YOGYAKARTA, Joglo Jogja – Gubernur Daerah Istimewa Yogyakarta (DIY) Sri Sultan Hamengku Buwono X meminta pengusaha produk kerajinan baik perhiasan maupun batik, memberikan upah yang lebih baik kepada para perajin lokal di wilayahnya. Permintaan tersebut didasarkan atas keprihatinannya kepada para perajin, dengan harapan dapat meningkatkan pendapatan mereka.

Menurut Sultan, jika upah yang didapatkan para perajin di DIY masih kecil, maka regenerasi sulit dilakukan. Hal itu menyebabkan para perajin hanya diisi oleh para orang tua.
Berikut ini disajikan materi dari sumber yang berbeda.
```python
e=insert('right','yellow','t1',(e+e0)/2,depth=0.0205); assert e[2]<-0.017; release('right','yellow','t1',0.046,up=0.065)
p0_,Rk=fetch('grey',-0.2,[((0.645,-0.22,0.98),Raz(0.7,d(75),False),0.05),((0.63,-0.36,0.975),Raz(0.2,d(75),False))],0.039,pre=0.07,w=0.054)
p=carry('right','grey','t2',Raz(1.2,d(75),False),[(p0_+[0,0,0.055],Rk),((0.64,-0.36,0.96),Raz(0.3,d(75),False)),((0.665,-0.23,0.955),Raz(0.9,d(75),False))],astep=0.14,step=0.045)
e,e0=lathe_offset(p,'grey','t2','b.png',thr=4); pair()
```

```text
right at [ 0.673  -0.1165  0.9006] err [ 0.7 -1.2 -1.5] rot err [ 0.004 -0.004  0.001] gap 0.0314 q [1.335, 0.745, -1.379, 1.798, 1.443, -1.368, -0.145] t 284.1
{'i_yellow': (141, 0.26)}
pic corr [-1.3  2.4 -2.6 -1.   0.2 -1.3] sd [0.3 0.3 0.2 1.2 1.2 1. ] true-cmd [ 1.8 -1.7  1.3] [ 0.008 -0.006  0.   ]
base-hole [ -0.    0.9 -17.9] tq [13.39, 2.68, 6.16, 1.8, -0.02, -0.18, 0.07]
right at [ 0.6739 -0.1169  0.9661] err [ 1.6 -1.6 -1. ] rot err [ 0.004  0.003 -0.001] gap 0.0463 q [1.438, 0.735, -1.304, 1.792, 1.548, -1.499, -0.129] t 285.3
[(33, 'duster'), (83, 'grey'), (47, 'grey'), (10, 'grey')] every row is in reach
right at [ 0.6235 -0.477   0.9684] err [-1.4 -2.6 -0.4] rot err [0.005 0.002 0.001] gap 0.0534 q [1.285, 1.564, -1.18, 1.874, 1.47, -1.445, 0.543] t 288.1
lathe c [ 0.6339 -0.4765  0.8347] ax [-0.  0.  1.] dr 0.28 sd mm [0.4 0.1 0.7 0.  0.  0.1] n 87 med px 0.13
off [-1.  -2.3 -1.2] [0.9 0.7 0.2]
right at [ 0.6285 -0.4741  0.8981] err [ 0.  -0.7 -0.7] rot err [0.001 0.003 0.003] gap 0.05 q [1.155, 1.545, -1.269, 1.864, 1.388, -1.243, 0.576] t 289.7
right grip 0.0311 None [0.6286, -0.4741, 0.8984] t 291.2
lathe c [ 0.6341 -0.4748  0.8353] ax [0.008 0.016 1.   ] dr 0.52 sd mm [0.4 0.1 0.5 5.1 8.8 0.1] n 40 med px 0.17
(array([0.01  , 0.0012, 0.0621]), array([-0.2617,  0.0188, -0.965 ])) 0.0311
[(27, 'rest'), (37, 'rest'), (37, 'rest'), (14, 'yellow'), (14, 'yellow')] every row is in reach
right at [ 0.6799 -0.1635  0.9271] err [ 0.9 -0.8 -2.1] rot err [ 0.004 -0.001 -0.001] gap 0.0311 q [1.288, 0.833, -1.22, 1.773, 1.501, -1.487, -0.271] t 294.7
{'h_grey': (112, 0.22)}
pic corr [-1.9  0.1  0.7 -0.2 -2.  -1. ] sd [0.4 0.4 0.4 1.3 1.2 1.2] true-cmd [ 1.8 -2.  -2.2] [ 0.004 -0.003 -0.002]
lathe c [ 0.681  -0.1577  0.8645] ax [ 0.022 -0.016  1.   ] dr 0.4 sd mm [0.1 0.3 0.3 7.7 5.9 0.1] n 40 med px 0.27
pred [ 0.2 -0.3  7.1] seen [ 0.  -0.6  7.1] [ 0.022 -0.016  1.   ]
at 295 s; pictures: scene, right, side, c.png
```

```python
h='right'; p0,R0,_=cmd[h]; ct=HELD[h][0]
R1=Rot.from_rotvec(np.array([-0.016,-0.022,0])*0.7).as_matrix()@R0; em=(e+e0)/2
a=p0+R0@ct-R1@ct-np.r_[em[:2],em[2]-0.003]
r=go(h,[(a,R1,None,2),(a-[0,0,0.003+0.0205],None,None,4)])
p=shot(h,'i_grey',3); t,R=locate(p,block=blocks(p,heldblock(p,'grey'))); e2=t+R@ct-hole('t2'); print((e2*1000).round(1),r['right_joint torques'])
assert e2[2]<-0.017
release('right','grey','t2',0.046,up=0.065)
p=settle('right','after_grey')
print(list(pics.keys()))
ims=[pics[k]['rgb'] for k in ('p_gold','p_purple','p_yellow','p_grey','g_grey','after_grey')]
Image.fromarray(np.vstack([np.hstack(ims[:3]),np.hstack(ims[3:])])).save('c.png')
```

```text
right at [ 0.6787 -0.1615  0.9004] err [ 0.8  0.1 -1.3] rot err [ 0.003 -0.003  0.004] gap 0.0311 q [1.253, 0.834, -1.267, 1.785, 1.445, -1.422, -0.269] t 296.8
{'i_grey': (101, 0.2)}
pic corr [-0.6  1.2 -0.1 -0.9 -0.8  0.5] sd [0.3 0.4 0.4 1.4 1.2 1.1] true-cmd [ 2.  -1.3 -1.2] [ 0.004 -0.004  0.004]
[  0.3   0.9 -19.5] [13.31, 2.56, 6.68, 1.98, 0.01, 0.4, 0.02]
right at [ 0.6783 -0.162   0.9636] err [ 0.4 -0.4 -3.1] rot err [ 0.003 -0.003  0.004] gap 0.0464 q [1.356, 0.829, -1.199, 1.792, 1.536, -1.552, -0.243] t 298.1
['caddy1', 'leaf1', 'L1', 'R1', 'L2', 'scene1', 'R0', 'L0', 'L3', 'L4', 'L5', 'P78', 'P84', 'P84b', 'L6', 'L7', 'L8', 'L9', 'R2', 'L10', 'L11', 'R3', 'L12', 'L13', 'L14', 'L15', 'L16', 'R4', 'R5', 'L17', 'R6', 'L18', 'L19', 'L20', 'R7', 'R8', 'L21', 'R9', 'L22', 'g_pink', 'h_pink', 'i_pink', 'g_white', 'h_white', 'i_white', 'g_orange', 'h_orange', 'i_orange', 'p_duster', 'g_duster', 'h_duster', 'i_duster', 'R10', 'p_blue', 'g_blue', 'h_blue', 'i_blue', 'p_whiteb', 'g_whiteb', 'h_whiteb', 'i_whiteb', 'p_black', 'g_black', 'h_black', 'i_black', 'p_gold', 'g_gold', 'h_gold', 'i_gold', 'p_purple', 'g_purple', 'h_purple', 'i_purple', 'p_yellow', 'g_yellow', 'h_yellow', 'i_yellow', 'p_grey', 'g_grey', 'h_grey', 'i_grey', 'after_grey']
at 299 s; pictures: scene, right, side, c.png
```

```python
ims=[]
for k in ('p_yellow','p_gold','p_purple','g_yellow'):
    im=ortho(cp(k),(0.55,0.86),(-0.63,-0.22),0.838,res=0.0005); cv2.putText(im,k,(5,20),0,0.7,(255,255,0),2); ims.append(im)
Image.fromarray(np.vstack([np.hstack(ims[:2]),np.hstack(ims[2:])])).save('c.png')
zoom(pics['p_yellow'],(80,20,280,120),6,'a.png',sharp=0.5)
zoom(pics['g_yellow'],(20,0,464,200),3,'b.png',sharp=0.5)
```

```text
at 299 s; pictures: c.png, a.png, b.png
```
“Selama para pengusaha itu bikin kain batik dari apa pun, entah sutera atau katun untuk perhiasan, untuk aksesori itu tetap penghasilannya kecil, saya yakin yang kerja hanya orang tua, tidak akan ada pemuda yang mau (menjadi perajin, red),” kata Sultan.

Padahal menurut dia, pada tahun ini Pemda DIY memproyeksikan bisnis fashion yang juga mencakup aneka produk kerajinan meliputi batik, perhiasan, hingga aksesori bakal mampu mendorong pertumbuhan ekonomi DIY. Ia menilai bisnis itu memiliki potensi cukup besar untuk terus tumbuh dan berkembang di wilayahnya.

Fashion itu tidak sekadar kita bicara baju atau celana. Fashion itu ya kelengkapan dari itu, ada sepatu, kaus kaki, kalau ibu-ibu ya ada aksesori, perhiasan, ada tas, topi, ada gift entah dari rotan, kayu atau besi. Potensi itu di Yogyakarta sengat besar,” ujar dia.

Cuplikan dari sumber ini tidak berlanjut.